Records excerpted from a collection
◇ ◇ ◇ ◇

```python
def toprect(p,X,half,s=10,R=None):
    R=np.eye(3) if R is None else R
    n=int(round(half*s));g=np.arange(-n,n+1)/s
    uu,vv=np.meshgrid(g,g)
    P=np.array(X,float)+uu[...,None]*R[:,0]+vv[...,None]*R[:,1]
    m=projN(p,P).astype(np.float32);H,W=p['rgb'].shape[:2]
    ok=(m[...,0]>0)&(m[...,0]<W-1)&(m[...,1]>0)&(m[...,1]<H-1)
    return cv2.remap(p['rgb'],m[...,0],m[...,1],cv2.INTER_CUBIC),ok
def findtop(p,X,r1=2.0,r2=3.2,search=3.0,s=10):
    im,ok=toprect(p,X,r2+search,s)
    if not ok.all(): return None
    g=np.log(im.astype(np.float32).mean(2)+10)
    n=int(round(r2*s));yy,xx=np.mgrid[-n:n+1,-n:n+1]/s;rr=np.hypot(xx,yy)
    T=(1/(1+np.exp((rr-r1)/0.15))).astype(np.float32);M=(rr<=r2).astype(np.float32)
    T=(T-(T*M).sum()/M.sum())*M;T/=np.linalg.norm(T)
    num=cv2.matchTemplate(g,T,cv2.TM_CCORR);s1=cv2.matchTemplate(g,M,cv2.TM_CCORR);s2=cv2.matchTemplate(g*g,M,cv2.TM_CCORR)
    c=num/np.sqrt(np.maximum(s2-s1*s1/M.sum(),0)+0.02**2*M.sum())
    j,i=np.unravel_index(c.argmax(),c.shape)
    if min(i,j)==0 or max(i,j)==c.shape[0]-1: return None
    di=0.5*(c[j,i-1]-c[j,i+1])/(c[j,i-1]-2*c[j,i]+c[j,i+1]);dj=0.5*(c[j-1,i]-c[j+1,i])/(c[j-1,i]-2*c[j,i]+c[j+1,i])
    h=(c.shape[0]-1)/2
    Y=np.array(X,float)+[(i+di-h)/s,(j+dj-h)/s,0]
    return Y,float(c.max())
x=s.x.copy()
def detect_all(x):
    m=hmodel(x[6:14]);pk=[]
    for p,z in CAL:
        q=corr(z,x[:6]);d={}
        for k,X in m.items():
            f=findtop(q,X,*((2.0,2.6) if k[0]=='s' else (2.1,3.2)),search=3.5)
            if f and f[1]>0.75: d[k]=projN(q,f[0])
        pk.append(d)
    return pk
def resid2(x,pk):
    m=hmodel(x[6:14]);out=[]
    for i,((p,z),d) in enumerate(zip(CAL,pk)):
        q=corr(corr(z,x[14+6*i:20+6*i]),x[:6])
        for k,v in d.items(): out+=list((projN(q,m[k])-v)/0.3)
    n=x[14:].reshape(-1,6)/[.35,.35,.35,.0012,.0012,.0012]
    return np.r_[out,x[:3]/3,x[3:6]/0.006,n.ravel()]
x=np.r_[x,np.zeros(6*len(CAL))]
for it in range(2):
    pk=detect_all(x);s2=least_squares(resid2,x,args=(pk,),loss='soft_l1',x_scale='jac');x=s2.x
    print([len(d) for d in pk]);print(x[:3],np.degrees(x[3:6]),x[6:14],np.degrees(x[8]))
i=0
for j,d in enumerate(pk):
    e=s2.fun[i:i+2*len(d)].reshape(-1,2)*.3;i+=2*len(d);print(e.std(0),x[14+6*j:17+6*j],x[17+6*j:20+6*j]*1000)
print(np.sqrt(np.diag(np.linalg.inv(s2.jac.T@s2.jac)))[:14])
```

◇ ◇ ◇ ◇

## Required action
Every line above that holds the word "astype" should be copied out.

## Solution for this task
    m=projN(p,P).astype(np.float32);H,W=p['rgb'].shape[:2]
    g=np.log(im.astype(np.float32).mean(2)+10)
    T=(1/(1+np.exp((rr-r1)/0.15))).astype(np.float32);M=(rr<=r2).astype(np.float32)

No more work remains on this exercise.